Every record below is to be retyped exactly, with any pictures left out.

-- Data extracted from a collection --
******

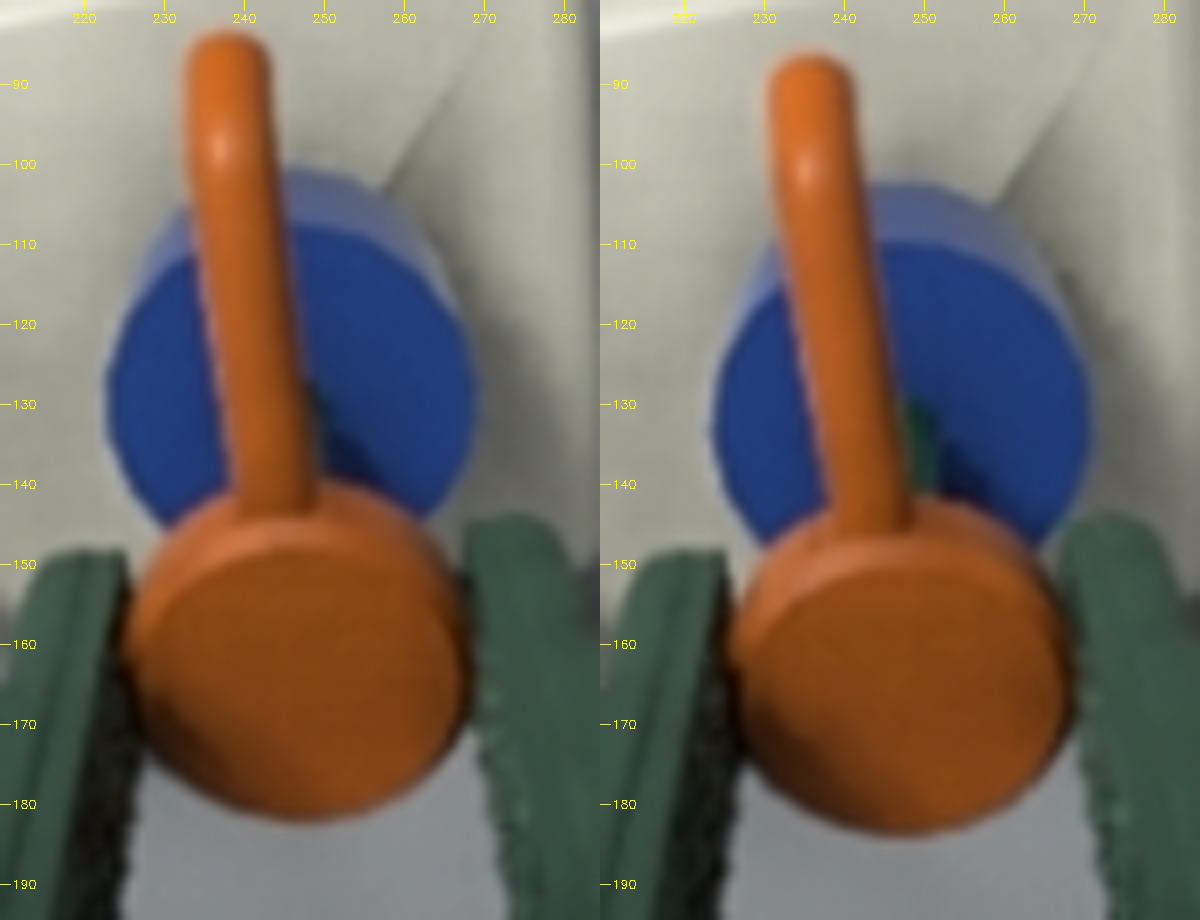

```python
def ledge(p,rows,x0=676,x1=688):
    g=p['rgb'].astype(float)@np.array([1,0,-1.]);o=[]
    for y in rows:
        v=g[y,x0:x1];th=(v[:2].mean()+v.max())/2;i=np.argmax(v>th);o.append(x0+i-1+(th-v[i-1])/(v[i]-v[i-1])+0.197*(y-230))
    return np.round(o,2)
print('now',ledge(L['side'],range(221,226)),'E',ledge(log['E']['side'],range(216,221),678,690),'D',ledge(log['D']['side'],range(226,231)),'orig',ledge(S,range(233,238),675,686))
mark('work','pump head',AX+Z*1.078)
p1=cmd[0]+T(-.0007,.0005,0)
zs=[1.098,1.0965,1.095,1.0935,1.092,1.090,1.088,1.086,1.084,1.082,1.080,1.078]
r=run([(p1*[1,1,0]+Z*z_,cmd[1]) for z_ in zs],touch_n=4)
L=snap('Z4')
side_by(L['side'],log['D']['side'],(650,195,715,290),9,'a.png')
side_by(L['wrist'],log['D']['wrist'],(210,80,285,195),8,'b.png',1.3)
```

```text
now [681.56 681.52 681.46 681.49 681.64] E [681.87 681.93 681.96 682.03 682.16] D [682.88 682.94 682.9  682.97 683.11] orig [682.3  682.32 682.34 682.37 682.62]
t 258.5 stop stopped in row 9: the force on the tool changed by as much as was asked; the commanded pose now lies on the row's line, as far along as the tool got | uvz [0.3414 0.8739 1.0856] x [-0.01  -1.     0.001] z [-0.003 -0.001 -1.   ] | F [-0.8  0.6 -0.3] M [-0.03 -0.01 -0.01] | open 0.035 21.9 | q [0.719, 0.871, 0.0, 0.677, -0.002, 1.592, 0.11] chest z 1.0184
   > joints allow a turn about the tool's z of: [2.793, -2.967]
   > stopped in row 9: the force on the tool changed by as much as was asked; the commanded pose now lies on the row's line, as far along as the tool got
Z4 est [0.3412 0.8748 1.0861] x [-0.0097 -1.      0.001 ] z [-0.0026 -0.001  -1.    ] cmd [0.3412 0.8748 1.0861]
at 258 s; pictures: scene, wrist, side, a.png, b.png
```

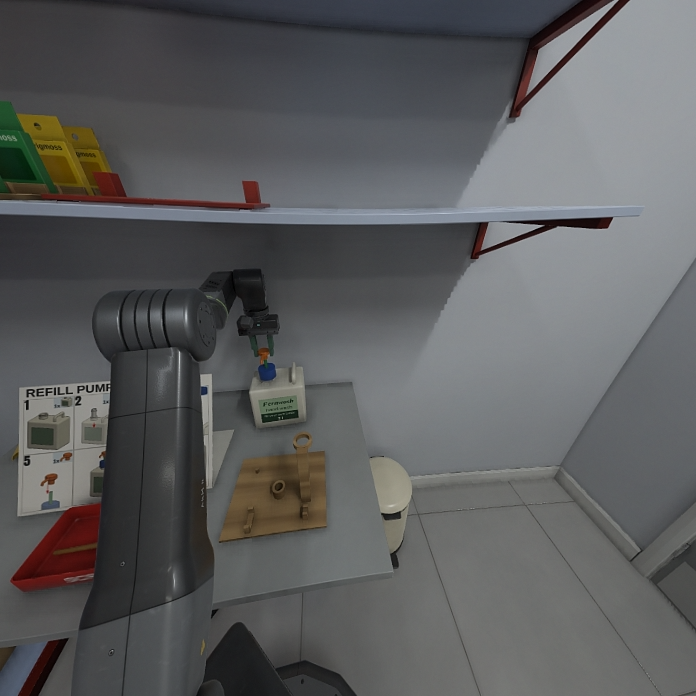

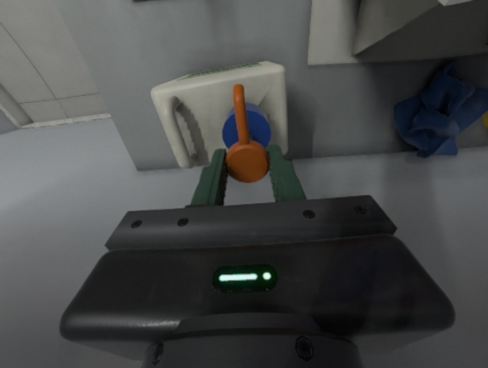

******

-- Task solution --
```python
def ledge(p,rows,x0=676,x1=688):
    g=p['rgb'].astype(float)@np.array([1,0,-1.]);o=[]
    for y in rows:
        v=g[y,x0:x1];th=(v[:2].mean()+v.max())/2;i=np.argmax(v>th);o.append(x0+i-1+(th-v[i-1])/(v[i]-v[i-1])+0.197*(y-230))
    return np.round(o,2)
print('now',ledge(L['side'],range(221,226)),'E',ledge(log['E']['side'],range(216,221),678,690),'D',ledge(log['D']['side'],range(226,231)),'orig',ledge(S,range(233,238),675,686))
mark('work','pump head',AX+Z*1.078)
p1=cmd[0]+T(-.0007,.0005,0)
zs=[1.098,1.0965,1.095,1.0935,1.092,1.090,1.088,1.086,1.084,1.082,1.080,1.078]
r=run([(p1*[1,1,0]+Z*z_,cmd[1]) for z_ in zs],touch_n=4)
L=snap('Z4')
side_by(L['side'],log['D']['side'],(650,195,715,290),9,'a.png')
side_by(L['wrist'],log['D']['wrist'],(210,80,285,195),8,'b.png',1.3)
```

```text
now [681.56 681.52 681.46 681.49 681.64] E [681.87 681.93 681.96 682.03 682.16] D [682.88 682.94 682.9  682.97 683.11] orig [682.3  682.32 682.34 682.37 682.62]
t 258.5 stop stopped in row 9: the force on the tool changed by as much as was asked; the commanded pose now lies on the row's line, as far along as the tool got | uvz [0.3414 0.8739 1.0856] x [-0.01  -1.     0.001] z [-0.003 -0.001 -1.   ] | F [-0.8  0.6 -0.3] M [-0.03 -0.01 -0.01] | open 0.035 21.9 | q [0.719, 0.871, 0.0, 0.677, -0.002, 1.592, 0.11] chest z 1.0184
   > joints allow a turn about the tool's z of: [2.793, -2.967]
   > stopped in row 9: the force on the tool changed by as much as was asked; the commanded pose now lies on the row's line, as far along as the tool got
Z4 est [0.3412 0.8748 1.0861] x [-0.0097 -1.      0.001 ] z [-0.0026 -0.001  -1.    ] cmd [0.3412 0.8748 1.0861]
at 258 s; pictures: scene, wrist, side, a.png, b.png
```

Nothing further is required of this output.